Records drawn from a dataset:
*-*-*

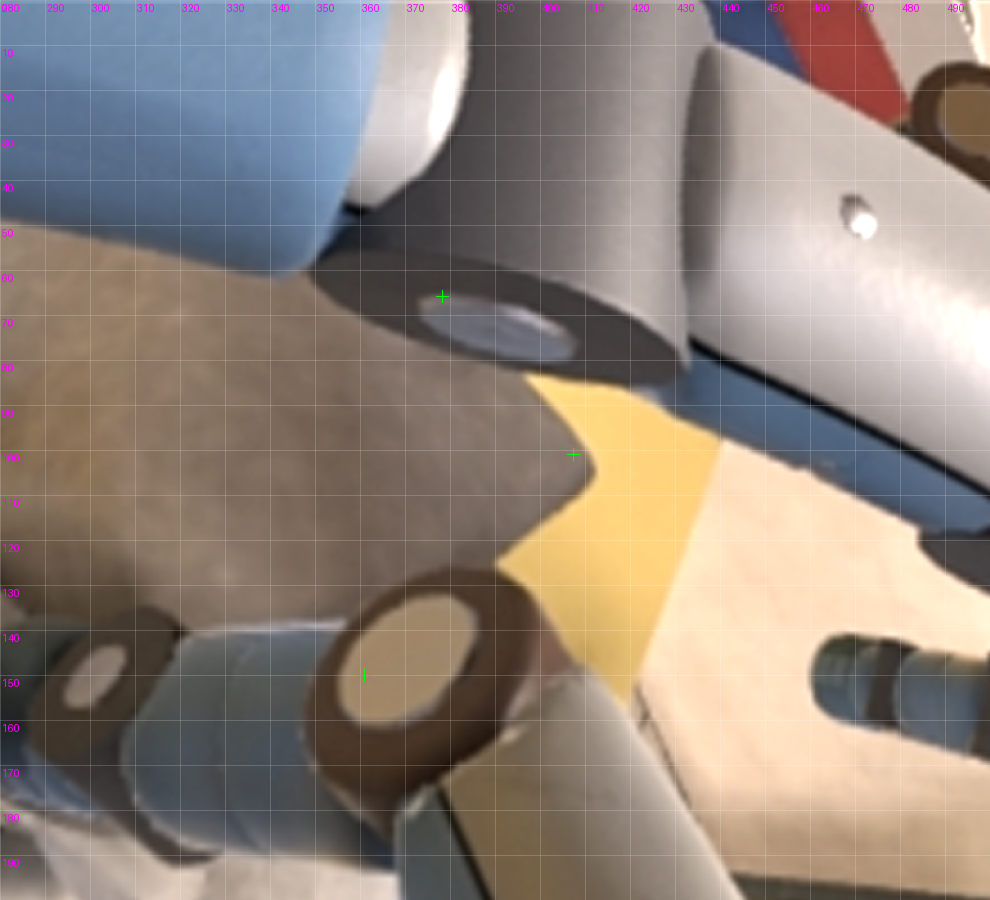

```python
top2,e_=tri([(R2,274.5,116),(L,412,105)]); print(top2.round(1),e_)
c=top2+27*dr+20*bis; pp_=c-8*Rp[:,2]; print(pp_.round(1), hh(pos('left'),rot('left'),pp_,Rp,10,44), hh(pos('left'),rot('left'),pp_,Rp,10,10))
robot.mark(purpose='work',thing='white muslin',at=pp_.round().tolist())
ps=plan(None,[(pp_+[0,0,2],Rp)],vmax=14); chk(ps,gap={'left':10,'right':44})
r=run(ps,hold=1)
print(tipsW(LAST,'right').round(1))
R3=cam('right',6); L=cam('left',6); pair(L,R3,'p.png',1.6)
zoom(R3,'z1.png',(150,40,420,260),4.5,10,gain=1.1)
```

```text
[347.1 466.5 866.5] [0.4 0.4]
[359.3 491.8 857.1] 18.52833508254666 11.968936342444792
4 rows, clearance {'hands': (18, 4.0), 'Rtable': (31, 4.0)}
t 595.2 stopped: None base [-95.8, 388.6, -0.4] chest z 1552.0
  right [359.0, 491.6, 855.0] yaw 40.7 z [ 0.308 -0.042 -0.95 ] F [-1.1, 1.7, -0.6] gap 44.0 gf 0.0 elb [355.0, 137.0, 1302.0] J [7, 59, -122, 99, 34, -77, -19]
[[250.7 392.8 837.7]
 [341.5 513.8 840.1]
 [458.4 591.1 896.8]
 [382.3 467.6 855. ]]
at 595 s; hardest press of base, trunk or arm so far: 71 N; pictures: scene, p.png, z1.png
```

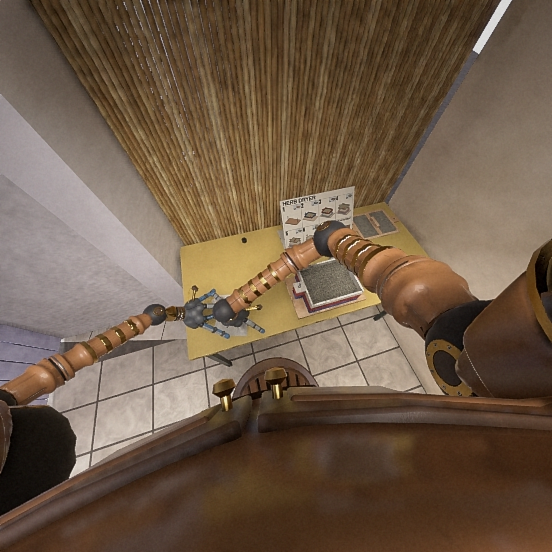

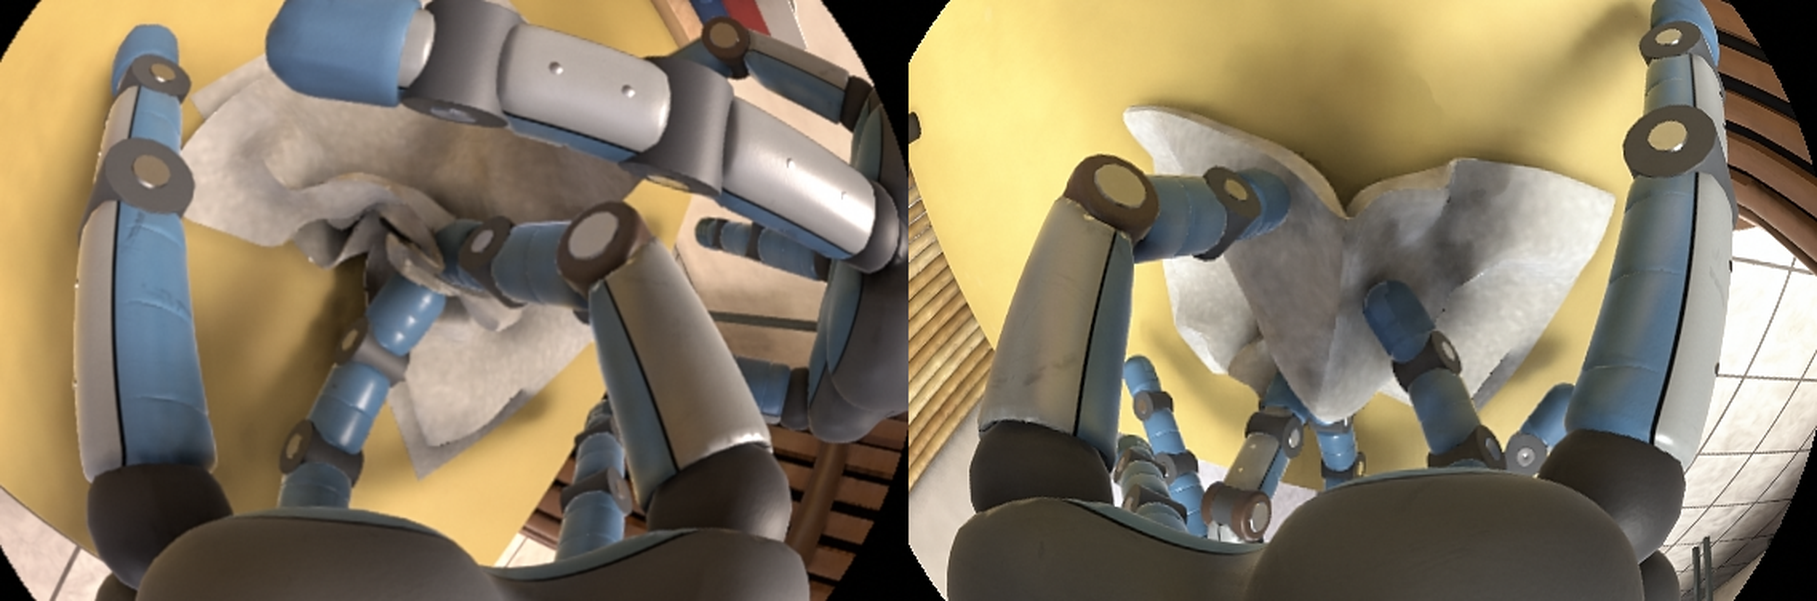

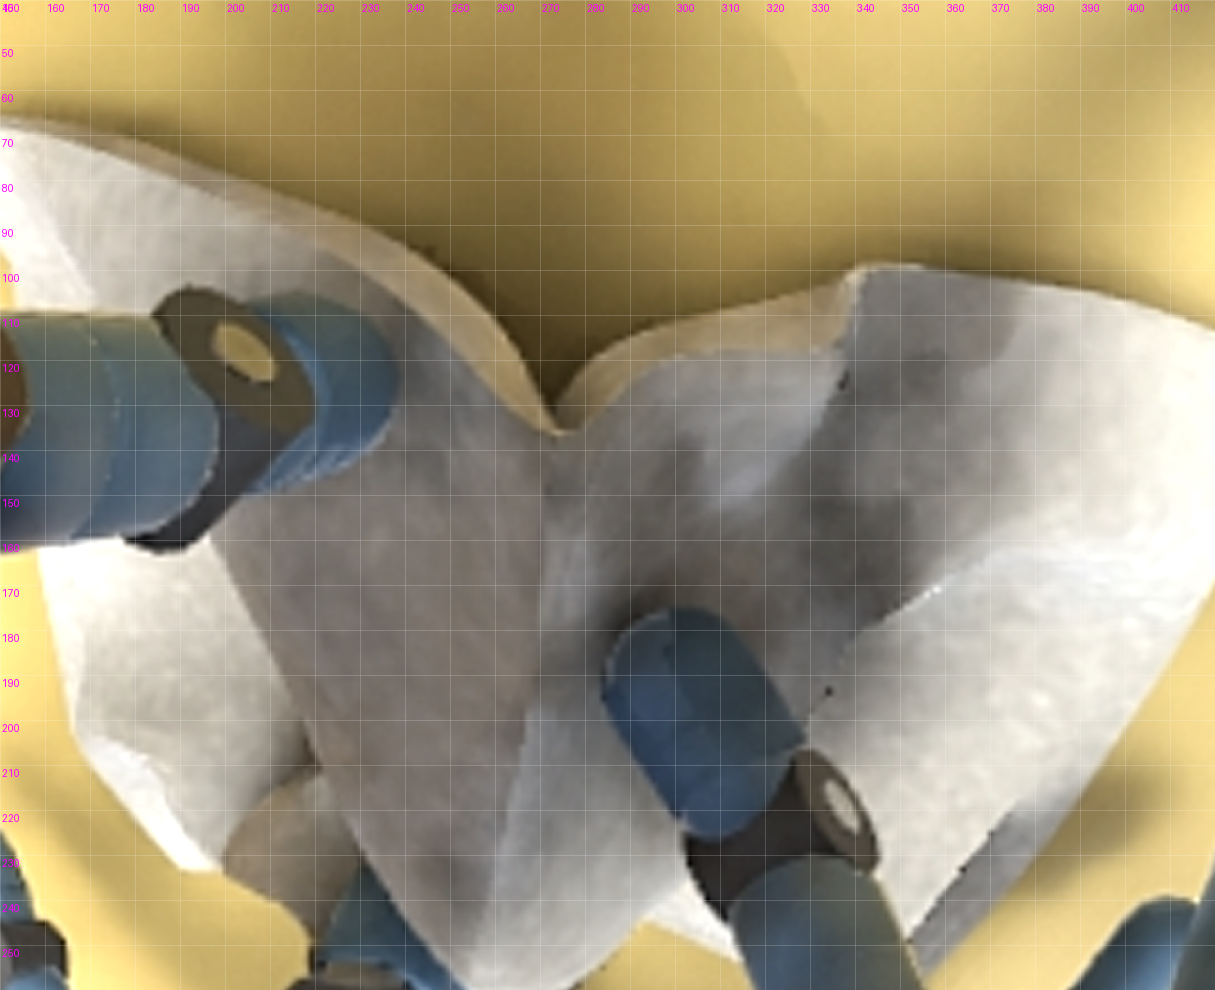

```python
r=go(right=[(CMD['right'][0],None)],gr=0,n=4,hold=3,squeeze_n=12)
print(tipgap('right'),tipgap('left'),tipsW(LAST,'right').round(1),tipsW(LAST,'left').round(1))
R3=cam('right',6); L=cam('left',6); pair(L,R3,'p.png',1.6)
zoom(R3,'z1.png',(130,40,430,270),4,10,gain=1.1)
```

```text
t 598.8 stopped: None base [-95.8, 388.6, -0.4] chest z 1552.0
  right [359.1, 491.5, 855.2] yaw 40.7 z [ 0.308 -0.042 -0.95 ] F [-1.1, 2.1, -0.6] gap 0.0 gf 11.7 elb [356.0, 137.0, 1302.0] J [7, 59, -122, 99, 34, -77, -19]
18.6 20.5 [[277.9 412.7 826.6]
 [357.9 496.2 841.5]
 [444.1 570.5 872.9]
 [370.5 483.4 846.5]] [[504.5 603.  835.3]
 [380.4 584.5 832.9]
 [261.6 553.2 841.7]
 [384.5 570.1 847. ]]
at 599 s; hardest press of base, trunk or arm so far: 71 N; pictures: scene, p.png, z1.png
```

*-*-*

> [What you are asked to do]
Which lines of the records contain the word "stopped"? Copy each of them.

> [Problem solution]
t 595.2 stopped: None base [-95.8, 388.6, -0.4] chest z 1552.0
t 598.8 stopped: None base [-95.8, 388.6, -0.4] chest z 1552.0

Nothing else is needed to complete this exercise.